In diesem Sinne erscheint das Konzept der Ausstellung in der Alten Münze vielversprechend: dem Impressionisten Monet sind drei Räume gewidmet, in denen es um Licht und um Bewegung geht. Ein 3D-Mapping-Projektionssystem soll mindestens den Garten des Künstlers, wenn nicht gleich den ganzen Impressionismus ins 21. Jahrhundert holen. Mit einer der Projektionen können die Besucher*innen sogar in direkte Interaktion treten; die Farbkleckser an der Wand folgen meinen Schritten und verändern ihre Form passend zum Wedeln meiner Arme. Das erinnert mich ein bisschen ans Wii spielen — also daran, wie ich vor zehn Jahren bei einer Freundin in der Wohnung stand, die unbedingt wollte, dass ich mich vor einen Bildschirm stelle und so tue, als würde ich Skifahren. Um in der Alten Münze mit dem Impressionismus zu spielen, braucht man nicht einmal mehr einen Controller. Und das kann man ja durchaus als einen der Zukunft zugewandten Zugang zu Kunstgeschichte und Kunsterfahrung bezeichnen.

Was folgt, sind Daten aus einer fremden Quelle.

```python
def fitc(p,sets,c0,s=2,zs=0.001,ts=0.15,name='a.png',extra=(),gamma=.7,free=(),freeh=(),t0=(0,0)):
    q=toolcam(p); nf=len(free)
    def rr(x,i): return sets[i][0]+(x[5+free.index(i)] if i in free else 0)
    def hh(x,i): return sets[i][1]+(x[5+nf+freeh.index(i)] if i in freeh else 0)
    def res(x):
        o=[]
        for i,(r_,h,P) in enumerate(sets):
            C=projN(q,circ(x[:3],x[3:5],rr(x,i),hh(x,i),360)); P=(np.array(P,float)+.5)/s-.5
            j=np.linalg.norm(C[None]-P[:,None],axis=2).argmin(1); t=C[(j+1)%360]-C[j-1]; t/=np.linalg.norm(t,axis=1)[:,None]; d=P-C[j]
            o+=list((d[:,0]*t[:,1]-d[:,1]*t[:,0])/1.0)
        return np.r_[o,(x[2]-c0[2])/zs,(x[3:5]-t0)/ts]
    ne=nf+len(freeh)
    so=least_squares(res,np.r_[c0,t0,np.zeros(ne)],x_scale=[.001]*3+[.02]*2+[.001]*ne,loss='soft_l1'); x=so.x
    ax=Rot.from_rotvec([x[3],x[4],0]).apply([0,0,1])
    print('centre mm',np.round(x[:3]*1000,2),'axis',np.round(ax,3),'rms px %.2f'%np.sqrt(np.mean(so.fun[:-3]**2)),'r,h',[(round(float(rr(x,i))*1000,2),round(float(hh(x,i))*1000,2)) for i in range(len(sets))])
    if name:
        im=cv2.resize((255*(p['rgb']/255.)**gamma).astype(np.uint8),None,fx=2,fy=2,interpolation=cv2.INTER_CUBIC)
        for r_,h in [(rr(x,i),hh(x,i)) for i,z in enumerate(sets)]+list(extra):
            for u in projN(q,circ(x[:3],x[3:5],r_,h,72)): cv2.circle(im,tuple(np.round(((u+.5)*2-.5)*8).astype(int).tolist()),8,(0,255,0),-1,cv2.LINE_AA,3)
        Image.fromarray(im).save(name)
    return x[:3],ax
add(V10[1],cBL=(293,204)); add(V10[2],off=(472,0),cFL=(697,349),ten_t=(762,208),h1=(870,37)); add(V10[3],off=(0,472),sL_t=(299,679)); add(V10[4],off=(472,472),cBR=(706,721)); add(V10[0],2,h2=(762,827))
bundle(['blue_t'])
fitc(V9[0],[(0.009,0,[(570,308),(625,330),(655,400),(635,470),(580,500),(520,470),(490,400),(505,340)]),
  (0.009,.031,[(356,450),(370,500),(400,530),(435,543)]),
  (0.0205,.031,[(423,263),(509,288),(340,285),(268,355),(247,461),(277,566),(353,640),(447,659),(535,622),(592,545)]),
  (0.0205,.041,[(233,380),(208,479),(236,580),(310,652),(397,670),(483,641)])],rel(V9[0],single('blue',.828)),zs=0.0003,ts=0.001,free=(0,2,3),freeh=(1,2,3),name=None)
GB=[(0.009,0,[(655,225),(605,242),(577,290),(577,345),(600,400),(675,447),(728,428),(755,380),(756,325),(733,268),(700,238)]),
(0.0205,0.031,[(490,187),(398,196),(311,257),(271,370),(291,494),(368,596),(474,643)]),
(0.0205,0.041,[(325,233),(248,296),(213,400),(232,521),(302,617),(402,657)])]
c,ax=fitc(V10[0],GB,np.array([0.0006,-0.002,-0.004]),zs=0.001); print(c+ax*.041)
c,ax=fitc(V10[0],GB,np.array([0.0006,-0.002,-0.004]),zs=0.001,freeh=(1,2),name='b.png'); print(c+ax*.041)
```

Den Seerosenteich selbst haben sie auch nachgebaut, in der Alten Münze. Ich stelle mich vor den Teich und bitte meine Begleitung ein Bild von mir zu machen, für meine Oma. Meine Begleitung kann aber gerade nicht, weil ihr von den vielen bewegten Lichtern an der Wand schlecht geworden ist. Vielleicht war es aber auch der Crémant.

Ein künstlicher Teich und pinke Laserstrahlen auf der Wasseroberfläche, ein Spieleparadies für Groß und Klein, irgendwie fühlt sich das alles so gar nicht nach Normandie an, erinnert aber dafür sehr an andere sogenannte Gärten, und zwar an die Außenanlagen diverser Berliner Clubs. Was allerdings in einem Berliner Club als liebevolle Karikatur des deutschen Spießbürgertums funktioniert, wird in der sterilen Atmosphäre des Ausstellungsraums schnell zu Kitsch. Ich habe nichts gegen Kitsch. Ich habe eine regelrechte Schwäche für Kitsch, vor allem wenn sich Kitsch mit Pathos und Sentimentalität vermischt. Milan Kundera schreibt an einer Stelle, Kitsch wäre „die absolute Verneinung der Scheiße,“ denn Kitsch „schließt alles aus seinem Blickwinkel aus, was an der menschlichen Existenz im wesentlichen unannehmbar ist.“[2] Existieren, ganz ohne zu schwitzen und aufs Klo zu müssen, das ist ein schöner Traum und eine traumhafte Perspektive, finde ich. Das ist ungefähr so, wie wenn Debussys Clair de Lune von ganz allein läuft, ohne, dass jemand in Handarbeit auf der Klaviertastatur herum hämmern muss. Und trotz des hochwertigen Soundsystems ein Klavier im Raum steht, der Vollständigkeit halber, und einfach, weil es gut aussieht.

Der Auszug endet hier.